Batswana life expectancy up

Life expectancy at birth has increased from 56 to 68 years between 2001 and 2011, says the Secretary for Economic and Financial policy, Dr Taufila Nyamadzabo, who was speaking at the 2011 Population and housing census dissemination conference. A press statement from the government of Botswana quoted Dr Nyamadzabo saying the 2011 Population and Housing Census results also showed some positive trends on a number of socio-economic spheres such as a decline of infant mortality rate from 56 to 27 deaths per one thousand life births during the period 2001 and 2011. He noted that, “Judging by our performance against the best in class, we still have a long way to go to match developed country levels of around 2 deaths per 1000 live births.”

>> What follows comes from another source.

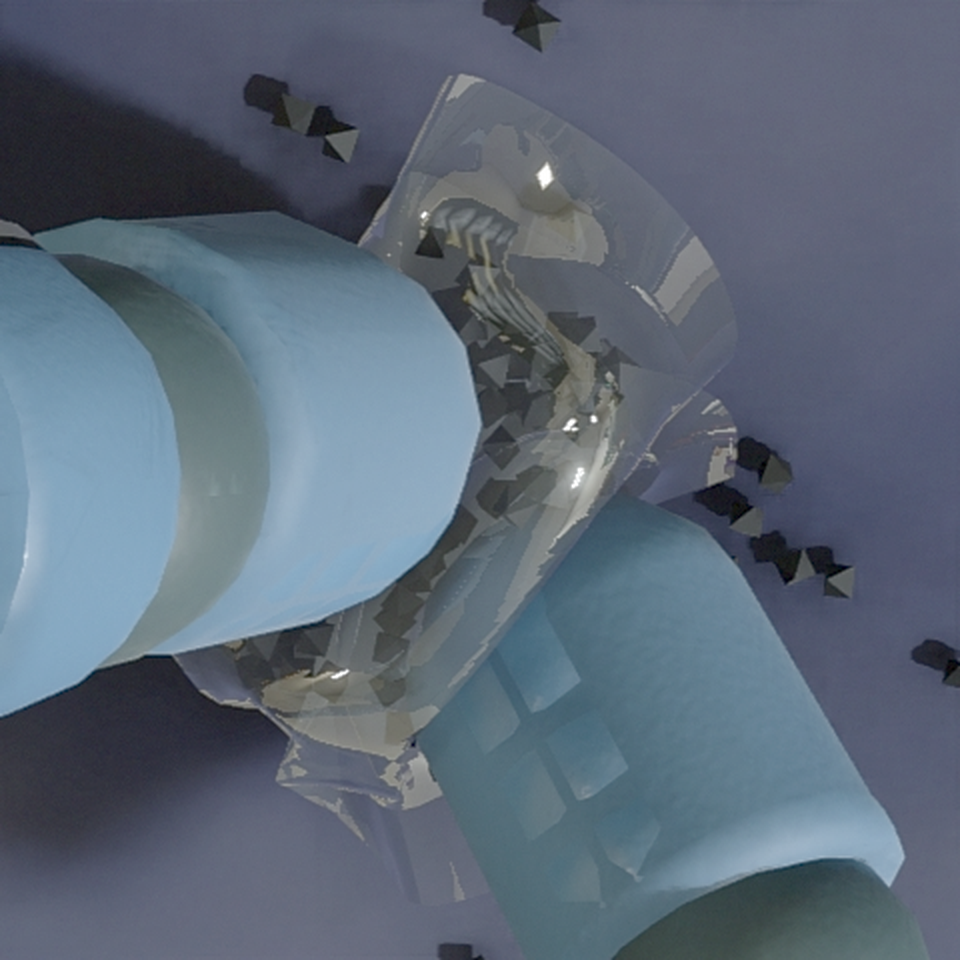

Crude death rate, he said also dropped from 12.4 to 6.6 deaths per 1000 population Dr Nyamadzabo noted that fertility trends have also declined over time, noting that the average number of children that would be born to a woman during her reproductive life if she were to experience the prevailing age-specific fertility rates, declined from 3.2 to 2.7 children per woman between the two censuses. He observed that tracking the trend over the past three decades shows Total Fertility Rate (TFR) of 6.6, 5.2, 3.2 and 2.7 children per woman, respectively for the last four censuses. Furthermore, he said there are 47 urban villages in Botswana, an increase of twenty villages over the 2001 list, adding that in essence more and more areas of Botswana are becoming urbanised.

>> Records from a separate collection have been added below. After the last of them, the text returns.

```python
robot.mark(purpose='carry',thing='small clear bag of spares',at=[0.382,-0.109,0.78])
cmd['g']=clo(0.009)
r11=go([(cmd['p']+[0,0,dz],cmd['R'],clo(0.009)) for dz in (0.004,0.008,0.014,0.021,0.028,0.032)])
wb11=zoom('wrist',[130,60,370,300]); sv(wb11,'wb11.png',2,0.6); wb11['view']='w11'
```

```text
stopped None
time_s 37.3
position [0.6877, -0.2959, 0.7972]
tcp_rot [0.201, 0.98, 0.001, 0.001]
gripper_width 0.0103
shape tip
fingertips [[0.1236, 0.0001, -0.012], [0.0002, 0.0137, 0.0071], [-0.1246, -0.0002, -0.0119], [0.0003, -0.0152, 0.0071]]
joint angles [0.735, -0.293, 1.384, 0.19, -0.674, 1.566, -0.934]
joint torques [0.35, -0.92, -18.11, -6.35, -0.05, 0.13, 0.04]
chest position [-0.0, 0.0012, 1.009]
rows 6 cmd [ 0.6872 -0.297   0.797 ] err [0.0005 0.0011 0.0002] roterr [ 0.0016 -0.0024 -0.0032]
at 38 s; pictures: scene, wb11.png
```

Dr Nyamadzabo said 64 per cent of the population now lives in urban areas compared to 54.2 per cent observed in the 2001 census. “This trend certainly says something about Batswana’s trend reduced participation in agricultural activities and, more fundamentally, the resultant lower contribution of the sector to the economy,” he said.

On the economic activity, he said, the census results yielded an unemployment rate of 19.6 per cent for the population aged 18 years and above, noting that the results corroborate high levels of unemployment among the youth. Dr Nyamadzabo stated that the figures add to those calling for concerted efforts at employment creation.